Я обратил внимание слушателей на фруктовые лавки, что окружают площадь с севера. Для меня они квинтэссенция площади, ибо каждый новый день наша Джемаа начинает с душа фруктовых запахов. Все последующие часы отмечает определенный запах; так, раннее утро бодрит, а ночь обволакивает приторно-сладким мускусом. А между утром и ночью различим целый букет оттенков благодати. Четырехлетний Мустафа, впервые привезенный в Марракеш, насчитал шесть отчетливых ароматов и каждому приписал свой цвет. Помню, он сидел с закрытыми глазами, принюхивался и повторял, как стихи: «Ярко-золотой — только что очищенные апельсины в пять утра; золотисто-оранжевый — первые кувшины с соком в семь утра; желтый — мухи, сонные от жары, тонут в соке в полдень; коричневато-желтый — апельсиновый жмых начинает прокисать в мусорных ведрах в два часа пополудни; грязно-коричневый — брожение сока в пять вечера; темно-зеленый с белым — испорченный сок выплескивают в семь вечера».
В дневное время Джемаа — это место, где празднуют, встречаются, продают и покупают. Раньше все товары, не проданные в торговых рядах, по утрам выносили сюда. Для каждого товара имелся определенный участок — тут торговали домашним скотом, там — снедью или верблюдами. Сейчас Джемаа открыта для всех. У нас говорят: то, что не продается на Джемаа, человеку вообще не нужно.
После полудня на Джемаа собираются первые группы музыкантов. Вечность заявляет о себе свистящими, гудящими, непостоянными звуками ная, лотара, ребаба и накуса, и, однако, в зыбком знойном мареве всего слышнее — тишина. Хотя музыка создает постоянный фон, для меня она не более чем какофония, ибо я, что вообще-то странно для бербера, с удовольствием слушаю одних андалусцев, задумчиво и печально пощипывающих струны. Впрочем, я — редкое исключение. Для всех остальных Джемаа — это в первую очередь барабанный бой. Под барабанный бой посверкивают на солнце крохотные зеркальца, дрожит небо, белые облака стелются как флаги, прилавки приплясывают на мостовой, а запряженные лошадьми повозки — по периметру площади. Словом, все участвуют в действе.
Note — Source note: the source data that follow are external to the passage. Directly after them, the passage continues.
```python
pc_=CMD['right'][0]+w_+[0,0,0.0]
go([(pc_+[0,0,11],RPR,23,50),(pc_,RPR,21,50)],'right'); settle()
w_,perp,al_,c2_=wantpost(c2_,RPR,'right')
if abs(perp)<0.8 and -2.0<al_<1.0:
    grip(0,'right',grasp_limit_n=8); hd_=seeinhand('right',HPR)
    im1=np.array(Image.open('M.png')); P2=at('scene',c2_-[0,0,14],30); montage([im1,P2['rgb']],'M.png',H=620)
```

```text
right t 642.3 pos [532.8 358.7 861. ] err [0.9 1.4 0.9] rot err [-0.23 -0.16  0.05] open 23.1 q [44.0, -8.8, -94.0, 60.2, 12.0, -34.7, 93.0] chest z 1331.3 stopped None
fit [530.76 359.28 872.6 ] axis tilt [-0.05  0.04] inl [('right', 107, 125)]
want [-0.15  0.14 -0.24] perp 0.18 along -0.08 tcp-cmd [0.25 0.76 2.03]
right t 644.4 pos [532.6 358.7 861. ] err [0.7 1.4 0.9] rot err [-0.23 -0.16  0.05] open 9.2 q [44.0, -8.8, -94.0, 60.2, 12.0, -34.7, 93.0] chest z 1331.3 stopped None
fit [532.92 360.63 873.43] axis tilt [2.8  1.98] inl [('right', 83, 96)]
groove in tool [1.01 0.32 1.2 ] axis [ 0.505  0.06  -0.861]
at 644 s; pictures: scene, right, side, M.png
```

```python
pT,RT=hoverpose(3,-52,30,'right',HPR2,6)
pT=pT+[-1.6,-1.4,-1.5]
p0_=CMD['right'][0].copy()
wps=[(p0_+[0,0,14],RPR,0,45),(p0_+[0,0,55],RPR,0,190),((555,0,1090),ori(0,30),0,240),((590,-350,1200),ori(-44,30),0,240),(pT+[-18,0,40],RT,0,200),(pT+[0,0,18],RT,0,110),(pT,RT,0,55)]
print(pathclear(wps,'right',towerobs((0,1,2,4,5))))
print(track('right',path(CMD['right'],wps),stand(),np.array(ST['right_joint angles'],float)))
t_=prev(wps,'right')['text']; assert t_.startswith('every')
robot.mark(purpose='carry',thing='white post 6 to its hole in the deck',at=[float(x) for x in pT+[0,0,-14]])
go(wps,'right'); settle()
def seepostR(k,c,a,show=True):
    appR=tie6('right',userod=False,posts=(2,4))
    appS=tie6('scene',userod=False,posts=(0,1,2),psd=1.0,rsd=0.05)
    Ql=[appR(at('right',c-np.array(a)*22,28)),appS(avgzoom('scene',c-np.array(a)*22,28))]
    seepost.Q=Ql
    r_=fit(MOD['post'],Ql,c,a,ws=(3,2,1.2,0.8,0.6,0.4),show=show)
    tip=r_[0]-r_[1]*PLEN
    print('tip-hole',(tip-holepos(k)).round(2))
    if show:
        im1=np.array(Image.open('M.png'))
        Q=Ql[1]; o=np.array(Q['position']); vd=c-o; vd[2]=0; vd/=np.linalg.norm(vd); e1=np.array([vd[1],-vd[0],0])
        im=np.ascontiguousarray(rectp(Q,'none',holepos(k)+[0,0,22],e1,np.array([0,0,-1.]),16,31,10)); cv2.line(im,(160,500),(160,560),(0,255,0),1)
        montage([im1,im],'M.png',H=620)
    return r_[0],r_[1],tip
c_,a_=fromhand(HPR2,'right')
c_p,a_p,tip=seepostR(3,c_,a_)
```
Ближе к вечеру появляются развлечения. Вялые змеи и обезьяны с грустными мордами стараются удержать внимание изменчивой толпы. Немало животных гибнет из-за того, что их владельцы слишком рьяны в попытках произвести впечатление. Трупики безжалостно уничтожаются. На Джемаа нет места сентиментальности. Пусть земля красная, а небо синее — между обезьяной и змеей сидит на корточках смерть. К слову, это правило обычно не распространяется на людей. Повозки, запряженные мулами, и мопеды так и снуют в толпе, грозя катастрофой. К счастью, Джемаа сама задает ритм, и опасность почти всегда удается предотвратить. Почти всегда.
После захода солнца площадь меняется. Музыканты, акробаты, канатоходцы, предсказатели и знахари, мастера делать татуировки, продавцы сока, заклинатели змей, исполнительницы танца живота, пожиратели стекла, фонарщики, уличные рассказчики — все они, как многие века назад, самым загадочным образом материализуются на Джемаа. Ничуть не изменившиеся за сотни лет, они — вечные символы Джемаа, образы постоянства посреди суетного мира. Выплывает луна; белые ветви света пробираются от стола к столу, от прилавка к прилавку, выхватывают лица, оставляют следы. В самой гуще возбужденной толпы бесшумно кружатся танцоры.
И тогда даже новичку очевидно: непостижимое существует и заявляет о себе формой жизни, испокон веков известной на площади Джемаа. Непостижимое — сердце Джемаа, и новичок поставлен перед этим фактом, и после первых секунд, по многочисленным рассказам, подобным откровению, для него остается только одно — собственные отношения с Джемаа. Как говаривал мой отец, человек впервые смотрит на Джемаа с любовью, сходной с той, что сквозит в улыбке возлюбленной. В нашей обители страстей и разнузданных соблазнов, где чувственность является высшей формой выражения, есть особая гармония человеческой природы и человеческой совести. Это порядок вещей, основанный на непосредственности и доверии. От Джемаа не требуют правды — только пищи.